Una parte molto più grande dei commenti è stata dedicata al problema dell’incertezza economica in caso di indipendenza. Critici come Paul Krugman hanno sostenuto validamente che, siccome l’economia scozzese attualmente dipende dal sistema finanziario globale con tutta la sua instabilità, l’indipendenza politica avrebbe ridotto le sue possibilità di assorbire i danni provocati da crisi economiche più ampie, verso le quali sarebbe rimasta vulnerabile.
La questione ha diviso l’élite economica, con la British Petroleum (BP) prevedibilmente dalla parte del “no” mentre i settori più globali erano a favore del “sì”. Il grosso delle terre scozzesi, intanto, resta nelle mani di una élite: il 50% è di proprietà di 432 famiglie appena.

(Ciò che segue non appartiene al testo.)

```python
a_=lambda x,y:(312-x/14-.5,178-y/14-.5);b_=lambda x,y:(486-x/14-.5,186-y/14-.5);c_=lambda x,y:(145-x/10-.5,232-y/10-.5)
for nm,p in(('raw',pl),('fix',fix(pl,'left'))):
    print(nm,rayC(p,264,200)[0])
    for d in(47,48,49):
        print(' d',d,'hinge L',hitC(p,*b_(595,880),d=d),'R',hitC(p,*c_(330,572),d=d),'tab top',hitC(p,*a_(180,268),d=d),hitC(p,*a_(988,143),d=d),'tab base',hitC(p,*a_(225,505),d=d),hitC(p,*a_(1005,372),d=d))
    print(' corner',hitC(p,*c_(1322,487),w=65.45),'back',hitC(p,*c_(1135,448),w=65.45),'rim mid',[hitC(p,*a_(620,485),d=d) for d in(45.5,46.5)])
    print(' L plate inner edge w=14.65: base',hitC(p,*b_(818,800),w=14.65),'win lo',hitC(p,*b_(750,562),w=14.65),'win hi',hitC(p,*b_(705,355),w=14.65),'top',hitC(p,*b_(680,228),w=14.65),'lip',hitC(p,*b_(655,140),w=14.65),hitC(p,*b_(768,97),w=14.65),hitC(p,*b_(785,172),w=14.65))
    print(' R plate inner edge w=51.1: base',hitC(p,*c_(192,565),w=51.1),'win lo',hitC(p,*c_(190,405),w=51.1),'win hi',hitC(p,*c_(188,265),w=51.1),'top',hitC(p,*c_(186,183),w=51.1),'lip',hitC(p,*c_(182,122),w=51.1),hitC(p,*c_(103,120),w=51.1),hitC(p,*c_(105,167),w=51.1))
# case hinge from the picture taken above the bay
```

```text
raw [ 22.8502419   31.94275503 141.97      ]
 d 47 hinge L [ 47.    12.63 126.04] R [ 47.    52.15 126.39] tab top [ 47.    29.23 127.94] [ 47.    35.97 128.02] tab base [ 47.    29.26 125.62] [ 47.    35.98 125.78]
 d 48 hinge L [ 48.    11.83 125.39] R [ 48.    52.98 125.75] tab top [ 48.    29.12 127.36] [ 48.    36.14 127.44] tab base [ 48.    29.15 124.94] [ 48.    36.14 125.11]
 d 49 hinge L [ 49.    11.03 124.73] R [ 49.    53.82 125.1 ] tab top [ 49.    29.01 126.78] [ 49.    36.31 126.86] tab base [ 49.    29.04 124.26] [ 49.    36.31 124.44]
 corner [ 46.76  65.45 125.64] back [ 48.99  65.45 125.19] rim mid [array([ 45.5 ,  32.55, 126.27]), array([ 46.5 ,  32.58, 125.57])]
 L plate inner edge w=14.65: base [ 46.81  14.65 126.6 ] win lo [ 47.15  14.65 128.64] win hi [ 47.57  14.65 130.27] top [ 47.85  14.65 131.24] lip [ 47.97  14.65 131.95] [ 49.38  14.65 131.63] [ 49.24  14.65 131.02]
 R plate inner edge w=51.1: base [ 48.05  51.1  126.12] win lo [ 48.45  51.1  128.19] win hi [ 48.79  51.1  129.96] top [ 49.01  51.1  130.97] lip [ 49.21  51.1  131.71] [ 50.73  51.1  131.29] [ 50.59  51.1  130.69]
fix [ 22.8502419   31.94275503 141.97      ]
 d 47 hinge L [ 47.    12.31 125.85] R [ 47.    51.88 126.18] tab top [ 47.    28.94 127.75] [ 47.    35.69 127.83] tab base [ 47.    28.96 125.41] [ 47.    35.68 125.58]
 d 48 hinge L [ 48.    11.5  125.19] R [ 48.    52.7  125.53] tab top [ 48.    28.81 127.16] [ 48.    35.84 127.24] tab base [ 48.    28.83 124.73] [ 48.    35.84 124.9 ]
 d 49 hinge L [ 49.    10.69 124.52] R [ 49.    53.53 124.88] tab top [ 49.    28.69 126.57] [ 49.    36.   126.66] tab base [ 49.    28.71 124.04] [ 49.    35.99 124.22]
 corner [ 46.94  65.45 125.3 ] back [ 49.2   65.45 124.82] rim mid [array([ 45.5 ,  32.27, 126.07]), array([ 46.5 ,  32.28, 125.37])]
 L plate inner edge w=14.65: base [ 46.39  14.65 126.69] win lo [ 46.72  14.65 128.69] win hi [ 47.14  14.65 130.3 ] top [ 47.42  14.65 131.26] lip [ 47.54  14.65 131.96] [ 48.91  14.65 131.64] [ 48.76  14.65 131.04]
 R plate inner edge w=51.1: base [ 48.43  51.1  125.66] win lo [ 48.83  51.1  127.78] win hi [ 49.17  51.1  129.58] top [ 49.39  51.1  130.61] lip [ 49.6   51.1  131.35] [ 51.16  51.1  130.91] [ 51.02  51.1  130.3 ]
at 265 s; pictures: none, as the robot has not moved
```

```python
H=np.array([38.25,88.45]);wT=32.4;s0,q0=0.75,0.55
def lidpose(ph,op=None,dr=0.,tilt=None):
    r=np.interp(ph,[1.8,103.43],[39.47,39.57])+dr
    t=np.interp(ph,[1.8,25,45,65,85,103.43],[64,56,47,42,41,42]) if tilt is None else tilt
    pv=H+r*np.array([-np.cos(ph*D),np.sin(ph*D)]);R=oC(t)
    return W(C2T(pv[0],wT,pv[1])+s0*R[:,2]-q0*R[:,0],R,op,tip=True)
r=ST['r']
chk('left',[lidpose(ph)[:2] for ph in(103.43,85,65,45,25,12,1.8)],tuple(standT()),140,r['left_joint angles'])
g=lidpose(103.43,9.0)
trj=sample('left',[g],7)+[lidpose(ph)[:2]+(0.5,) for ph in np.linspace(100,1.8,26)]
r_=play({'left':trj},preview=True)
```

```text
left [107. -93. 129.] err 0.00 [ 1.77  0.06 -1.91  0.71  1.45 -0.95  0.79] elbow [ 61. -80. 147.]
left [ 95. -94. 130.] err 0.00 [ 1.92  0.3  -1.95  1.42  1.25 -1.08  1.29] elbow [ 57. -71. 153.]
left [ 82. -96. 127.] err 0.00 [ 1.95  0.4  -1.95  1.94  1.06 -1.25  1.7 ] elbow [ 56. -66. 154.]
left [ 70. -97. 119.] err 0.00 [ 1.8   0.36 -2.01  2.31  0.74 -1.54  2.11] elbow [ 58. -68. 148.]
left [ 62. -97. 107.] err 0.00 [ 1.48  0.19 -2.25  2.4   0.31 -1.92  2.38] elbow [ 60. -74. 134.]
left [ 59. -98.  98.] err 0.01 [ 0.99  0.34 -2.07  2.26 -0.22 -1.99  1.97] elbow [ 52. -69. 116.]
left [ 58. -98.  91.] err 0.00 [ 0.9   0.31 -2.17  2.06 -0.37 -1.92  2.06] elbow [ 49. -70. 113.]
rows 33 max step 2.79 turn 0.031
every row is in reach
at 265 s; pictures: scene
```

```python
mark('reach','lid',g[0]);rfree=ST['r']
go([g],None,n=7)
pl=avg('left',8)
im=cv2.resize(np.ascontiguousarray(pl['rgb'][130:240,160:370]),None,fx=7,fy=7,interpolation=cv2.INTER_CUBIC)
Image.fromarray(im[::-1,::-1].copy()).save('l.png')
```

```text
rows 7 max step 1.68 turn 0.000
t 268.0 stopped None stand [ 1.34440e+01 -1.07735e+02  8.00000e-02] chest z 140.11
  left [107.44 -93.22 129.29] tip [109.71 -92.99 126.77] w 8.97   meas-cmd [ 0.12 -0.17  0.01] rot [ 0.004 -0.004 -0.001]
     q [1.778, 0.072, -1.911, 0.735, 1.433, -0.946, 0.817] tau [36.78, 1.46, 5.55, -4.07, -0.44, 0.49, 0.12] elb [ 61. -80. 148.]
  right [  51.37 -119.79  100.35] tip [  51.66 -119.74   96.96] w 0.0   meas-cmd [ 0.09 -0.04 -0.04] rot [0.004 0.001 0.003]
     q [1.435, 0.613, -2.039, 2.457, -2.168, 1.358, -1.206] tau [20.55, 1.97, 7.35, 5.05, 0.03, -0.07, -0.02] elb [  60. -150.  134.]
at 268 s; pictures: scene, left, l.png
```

Le singole proprietà immobiliari stanno già passando dalle mani delle vecchie famiglie aristocratiche a quelle di un gruppetto di speculatori globali.
Con il calo dei proventi di petrolio e gas, l’economia scozzese è stata colpita particolarmente dalla deindustrializzazione. Ma man mano che la tecnologia post-industriale diventa la norma, una base economica diversa diventa sempre più percorribile. I servizi chiave possono essere liberati dalle costrizioni geografiche; il referendum ha ricevuto gran parte dell’impeto dal fatto che la Scozia avrebbe avuto una scelta limitatissima tra il Regno Unito e l’Unione Europea. Ma una concorrenza piena tra valute, per dirne una, non dovrebbe limitarsi all’alternativa tra l’euro e la sterlina. E un decentramento portato al livello dei singoli clan tradizionali non sarebbe più un ricordo romantico, ma una realtà di tutti i giorni.
Il sole sta tramontando sull’impero.